A conspiracy theory, says Wikipedia, "attempts to explain the cause of an event as a secret, and often deceptive, plot by a covert alliance." Claims that global warming is a hoax and that the liberal media are suppressing the good news from Iraq meet that definition. In each case, to accept the claim you have to believe that people working for many different organizations—scientists at universities and research facilities around the world, reporters for dozens of different news organizations—are secretly coordinating their actions.
But the administration officials who told us that Saddam had an active nuclear program and insinuated that he was responsible for 9/11 weren't part of a covert alliance; they all worked for President Bush. The claim that these officials hyped the case for war isn't a conspiracy theory; it's simply an assertion that people in a position of power abused that position. And that assertion only seems wildly implausible if you take it as axiomatic that Mr. Bush and those around him wouldn't do such a thing.

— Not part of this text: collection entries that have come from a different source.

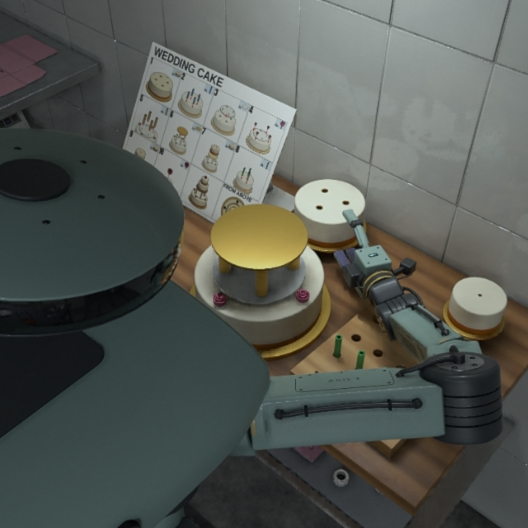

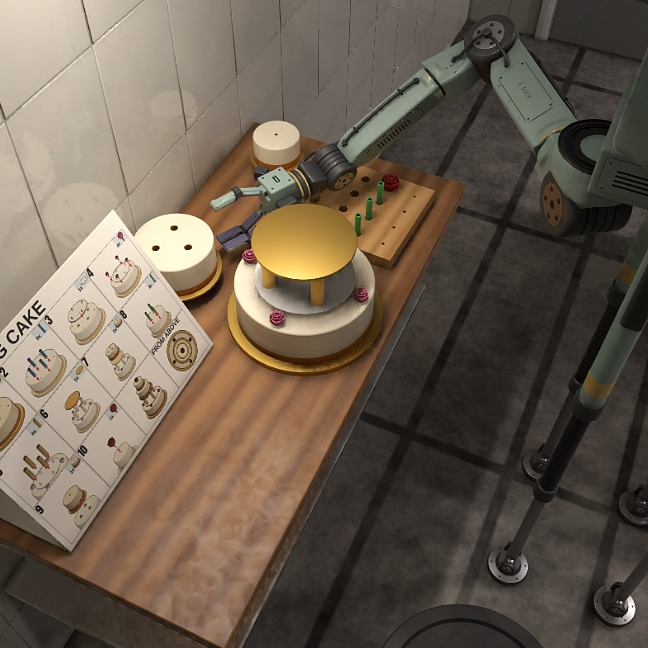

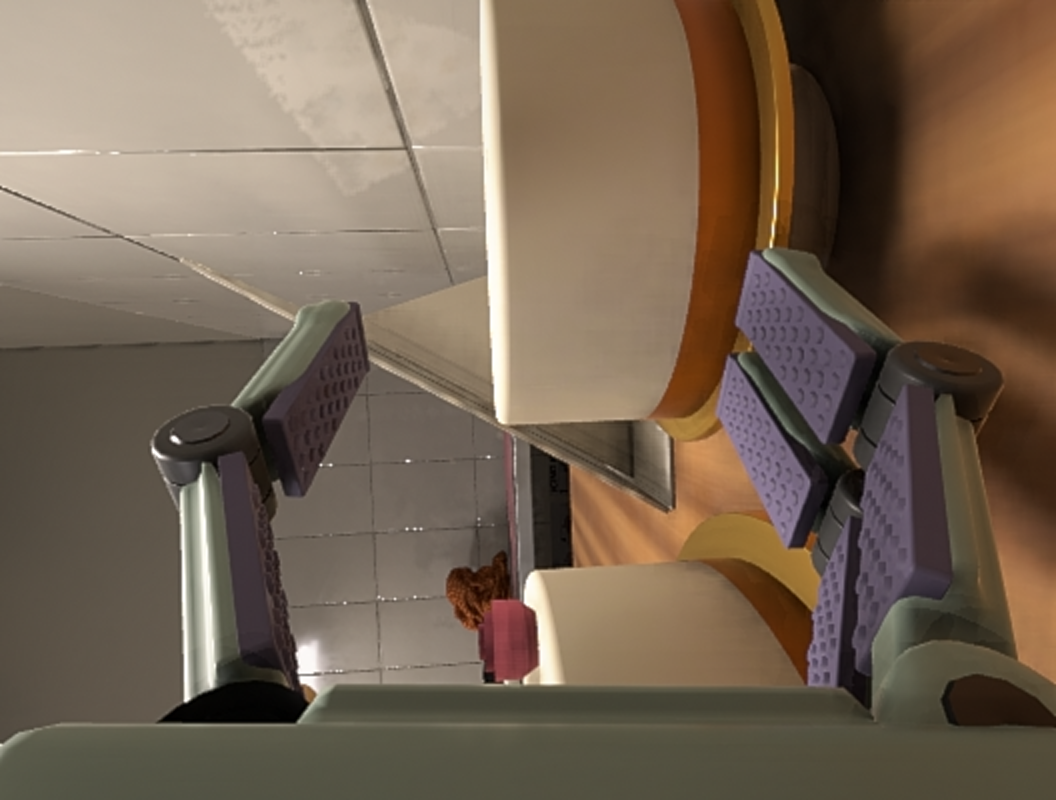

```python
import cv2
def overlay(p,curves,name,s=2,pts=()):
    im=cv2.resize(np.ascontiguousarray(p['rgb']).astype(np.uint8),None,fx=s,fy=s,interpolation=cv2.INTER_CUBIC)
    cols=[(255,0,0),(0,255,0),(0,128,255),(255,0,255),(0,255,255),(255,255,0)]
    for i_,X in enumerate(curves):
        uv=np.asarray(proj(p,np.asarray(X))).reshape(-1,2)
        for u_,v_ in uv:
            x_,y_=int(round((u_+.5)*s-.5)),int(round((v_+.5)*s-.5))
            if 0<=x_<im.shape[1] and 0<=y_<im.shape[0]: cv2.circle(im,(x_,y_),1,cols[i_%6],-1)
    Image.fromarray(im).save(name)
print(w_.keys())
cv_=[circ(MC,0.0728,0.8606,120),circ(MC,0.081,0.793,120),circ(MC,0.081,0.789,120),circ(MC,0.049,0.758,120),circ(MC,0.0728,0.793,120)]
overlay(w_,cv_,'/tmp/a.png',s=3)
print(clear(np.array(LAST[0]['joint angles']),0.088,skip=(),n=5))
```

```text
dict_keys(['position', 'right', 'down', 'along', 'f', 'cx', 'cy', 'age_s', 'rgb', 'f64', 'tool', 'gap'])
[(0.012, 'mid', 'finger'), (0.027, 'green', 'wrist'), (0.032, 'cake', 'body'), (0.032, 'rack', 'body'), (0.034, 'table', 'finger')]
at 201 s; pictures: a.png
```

I can imagine Limbaugh looking thoughtful for a moment before saying: "Thanks, Paul! That sure clears things up!" But I have a very vivid imagination.

Fun with expensive toys

I'm still getting to know the Canon 20D that Anne gave me last month. I've introduced it to my (15-year-old) 80-200 zoom that hitherto has hung out with my old EOS Rebel film camera. Because the image sensor on the 20D has only 63% of the area as a pane of 35mm film, lens lengths are extended 1.6x, making the lens, in effect, a 128-320 zoom. Combine that with bright daylight and selectable ISO speeds, and you get 1/3200 shutter at f/5.6, which eliminates camera shake:

Sadly, after carefully examining the raw version of this photo and the lens I used to take it, I have discovered that the 20D forgives absolutely nothing. Here's a detail of the original without any processing (though at higher compression than raw). Notice the subtle blue shimmer along the branch edges, and the general lack of focus? I believe those are lens artifacts. Given the dust visible inside the lens (in the sealed parts where cleaning is impossible without dismantling it), and the aging of the visible lens surfaces, I think it's time for a new long lens.